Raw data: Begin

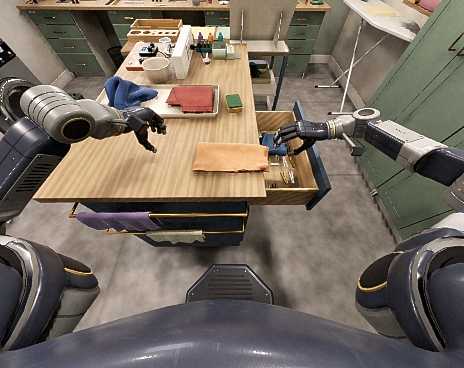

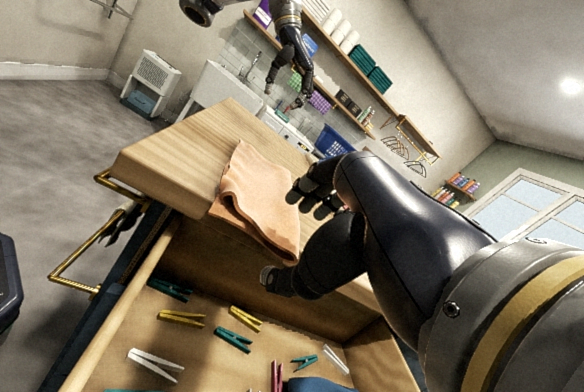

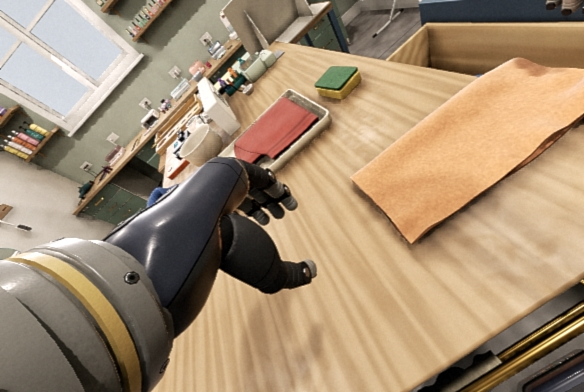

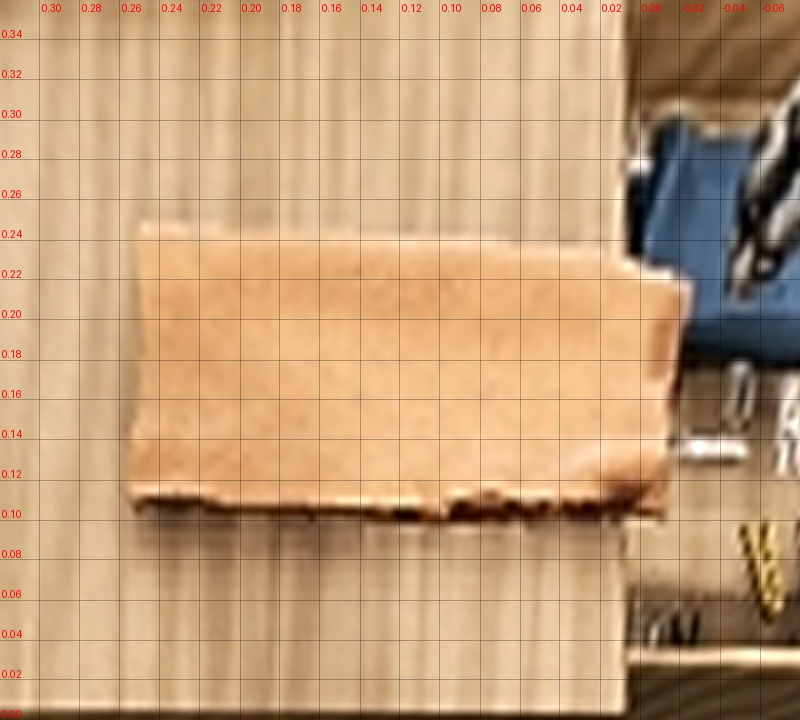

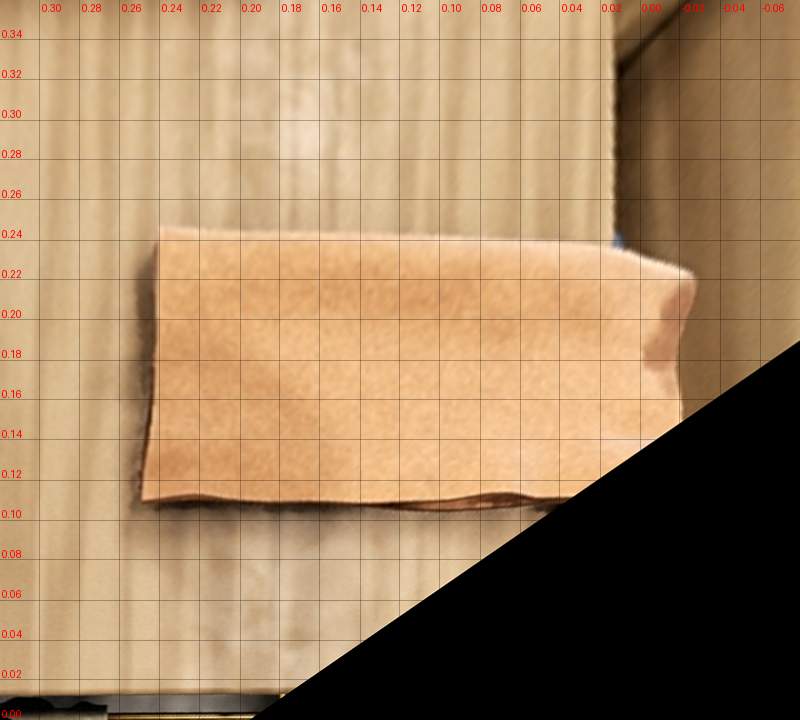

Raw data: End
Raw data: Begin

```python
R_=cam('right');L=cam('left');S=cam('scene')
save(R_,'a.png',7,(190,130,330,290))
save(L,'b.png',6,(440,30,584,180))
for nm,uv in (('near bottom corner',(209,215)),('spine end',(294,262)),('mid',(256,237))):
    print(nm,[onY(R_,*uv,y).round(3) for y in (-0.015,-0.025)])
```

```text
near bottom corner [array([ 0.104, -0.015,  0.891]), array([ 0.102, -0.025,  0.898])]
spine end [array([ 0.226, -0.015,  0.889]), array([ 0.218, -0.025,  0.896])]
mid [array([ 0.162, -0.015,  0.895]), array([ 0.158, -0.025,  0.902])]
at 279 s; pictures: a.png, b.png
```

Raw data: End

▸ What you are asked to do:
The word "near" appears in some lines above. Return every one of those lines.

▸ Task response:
for nm,uv in (('near bottom corner',(209,215)),('spine end',(294,262)),('mid',(256,237))):
near bottom corner [array([ 0.104, -0.015,  0.891]), array([ 0.102, -0.025,  0.898])]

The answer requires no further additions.